O presidente Luiz Inácio Lula da Silva assinou, na sexta-feira, 19 de outubro, um decreto que determina o bloqueio imediato de todos os recursos financeiros vinculados a casas de apostas esportivas que atuam sem autorização no Brasil. A medida, editada em conjunto com os Ministérios da Fazenda e da Justiça, visa asfixiar o mercado clandestino de jogos de azar na internet, que, segundo o ministro da Justiça, Wellington Lima e Silva, representa entre 41% e 51% de todo o setor de apostas no país.

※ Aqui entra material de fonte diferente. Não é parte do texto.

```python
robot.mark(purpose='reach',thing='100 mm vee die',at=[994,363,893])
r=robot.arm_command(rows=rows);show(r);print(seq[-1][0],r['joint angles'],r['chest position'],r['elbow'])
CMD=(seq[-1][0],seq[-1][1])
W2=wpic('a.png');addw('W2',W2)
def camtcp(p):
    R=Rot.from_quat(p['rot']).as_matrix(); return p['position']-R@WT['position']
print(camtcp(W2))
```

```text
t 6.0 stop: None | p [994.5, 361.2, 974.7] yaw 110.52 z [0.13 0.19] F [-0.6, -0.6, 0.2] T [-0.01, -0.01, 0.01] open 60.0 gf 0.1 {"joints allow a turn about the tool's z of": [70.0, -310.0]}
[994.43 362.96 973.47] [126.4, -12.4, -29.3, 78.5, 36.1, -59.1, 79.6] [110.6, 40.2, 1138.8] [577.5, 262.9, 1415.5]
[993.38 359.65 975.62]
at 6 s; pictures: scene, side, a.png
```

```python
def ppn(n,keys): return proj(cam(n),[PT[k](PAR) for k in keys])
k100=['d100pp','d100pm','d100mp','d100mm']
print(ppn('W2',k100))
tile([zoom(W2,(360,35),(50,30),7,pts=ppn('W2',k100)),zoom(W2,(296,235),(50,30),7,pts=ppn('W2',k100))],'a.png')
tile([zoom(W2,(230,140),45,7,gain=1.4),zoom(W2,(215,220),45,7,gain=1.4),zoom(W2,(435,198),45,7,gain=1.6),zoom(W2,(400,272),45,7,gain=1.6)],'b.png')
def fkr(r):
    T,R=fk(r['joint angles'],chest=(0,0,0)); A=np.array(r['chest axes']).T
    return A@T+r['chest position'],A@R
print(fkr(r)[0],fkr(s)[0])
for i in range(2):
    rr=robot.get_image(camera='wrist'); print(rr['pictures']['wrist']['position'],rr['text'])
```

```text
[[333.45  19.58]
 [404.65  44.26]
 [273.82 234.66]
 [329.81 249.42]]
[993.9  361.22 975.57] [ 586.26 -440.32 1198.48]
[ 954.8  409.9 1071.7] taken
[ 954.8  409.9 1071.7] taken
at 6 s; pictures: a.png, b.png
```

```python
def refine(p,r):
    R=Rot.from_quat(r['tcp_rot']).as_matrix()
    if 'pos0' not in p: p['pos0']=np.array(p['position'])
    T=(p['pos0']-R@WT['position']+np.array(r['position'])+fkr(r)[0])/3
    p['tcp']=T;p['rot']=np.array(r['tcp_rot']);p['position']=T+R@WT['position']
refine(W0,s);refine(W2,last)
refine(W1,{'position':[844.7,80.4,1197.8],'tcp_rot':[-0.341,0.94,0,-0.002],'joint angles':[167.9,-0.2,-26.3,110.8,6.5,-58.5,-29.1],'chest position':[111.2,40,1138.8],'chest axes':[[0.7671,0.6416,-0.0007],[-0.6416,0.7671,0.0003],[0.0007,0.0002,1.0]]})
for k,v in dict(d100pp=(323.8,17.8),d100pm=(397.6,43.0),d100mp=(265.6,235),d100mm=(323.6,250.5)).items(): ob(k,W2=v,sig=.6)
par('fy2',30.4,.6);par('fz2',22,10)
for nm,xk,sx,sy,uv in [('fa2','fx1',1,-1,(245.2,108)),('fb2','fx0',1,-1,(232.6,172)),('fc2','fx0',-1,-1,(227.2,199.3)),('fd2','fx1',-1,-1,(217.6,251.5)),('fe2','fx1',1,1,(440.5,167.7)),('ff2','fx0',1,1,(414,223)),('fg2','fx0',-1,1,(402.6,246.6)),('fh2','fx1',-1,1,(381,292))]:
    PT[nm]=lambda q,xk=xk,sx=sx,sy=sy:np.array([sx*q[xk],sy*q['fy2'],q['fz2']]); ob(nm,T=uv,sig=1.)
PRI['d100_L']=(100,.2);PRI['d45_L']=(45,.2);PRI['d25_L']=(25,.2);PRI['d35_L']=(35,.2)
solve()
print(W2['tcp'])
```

Dimensão do mercado ilegal
De acordo com o ministro, o universo paralelo de apostas atrai cerca de 25,2 milhões de brasileiros. “O crime organizado tem estímulos para migrar para este setor e é fundamental que o governo e os órgãos de Estado atuem duramente nessa perspectiva”, afirmou, classificando a iniciativa como uma questão de segurança pública nacional.

Mecanismo de bloqueio
A estratégia, coordenada pelo Ministério da Fazenda, transfere a responsabilidade para as instituições financeiras. A Secretaria de Prêmios e Apostas emitirá uma lista com os operadores irregulares, que será encaminhada aos bancos e plataformas de pagamento com ciência do Banco Central. As instituições terão 48 horas para efetivar o bloqueio total dos ativos e contas correntes.
O secretário-executivo da Fazenda, Dario Durigan, informou que as investigações identificaram cerca de 300 operadores responsáveis por quase 50 mil páginas já retiradas do ar. Essa rede utilizava os serviços de 37 instituições financeiras específicas, que, segundo Durigan, são reincidentes e estão próximas de inquéritos da Polícia Federal.
Confisco e destinação dos recursos
Caso os bancos não contestem o bloqueio ou não apresentem justificativas aceitáveis, a Advocacia-Geral da União (AGU) ajuizará ações de expropriação definitiva. Os valores confiscados serão integralmente revertidos para o Fundo Nacional de Segurança Pública.
O decreto também estabelece a responsabilidade solidária de toda a cadeia. Empresas de meios de pagamento que continuarem processando transações para bets sem licença serão punidas solidariamente. Pessoas físicas e jurídicas que promoverem marcas clandestinas — incluindo influenciadores digitais — responderão criminal e administrativamente. O governo já derrubou cerca de 800 perfis de influenciadores e celebridades que faziam propaganda de plataformas proibidas.
Contraste com o mercado legal
As empresas regulares devem cumprir regras como pagamento de outorga de R$ 30 milhões, conformidade tributária e diretrizes de publicidade. As clandestinas ignoram essas exigências, bem como o sistema de autoexclusão integrado ao portal gov.br, que já foi acionado por 700 mil brasileiros para bloquear o próprio acesso aos jogos. Uma pesquisa Datafolha de maio apontou que o volume total de apostadores recorrentes — em plataformas regulares ou não — representa 7% da população adulta do país, o equivalente a 11,5 milhões de pessoas.
Apoio das entidades
As principais associações do setor legalizado — Associação Nacional de Jogos e Loterias (ANJL), Instituto Brasileiro de Jogo Responsável (IBJR) e associação Zetta — manifestaram apoio à medida. Para elas, o expurgo dos operadores piratas é urgente para garantir a segurança dos usuários, estancar a evasão fiscal e eliminar a concorrência desleal.
Operação Canto da Sorte
O decreto ocorre na esteira da Operação Canto da Sorte, deflagrada na quinta-feira, 18 de outubro, que desmantelou um esquema interestadual de licenças fraudulentas. O alvo foi a LotSeridó, loteria criada pela prefeitura de Bodó, no Rio Grande do Norte — município com apenas 2.363 habitantes. Em dez meses, a estrutura municipal chancelou o funcionamento de 37 sites de apostas, arrecadando R$ 8,3 milhões em taxas locais. As empresas investigadas declararam receita de R$ 415 milhões.
Dario Durigan explicou que o governo acionou o STF para impedir que municípios tenham competência para autorizar jogos, e que a investida em Bodó é o primeiro passo de uma ofensiva coordenada. A estratégia se apoia em quatro pilares: bloqueio de ativos, punição de intermediários, responsabilização de promotores e perda definitiva de bens.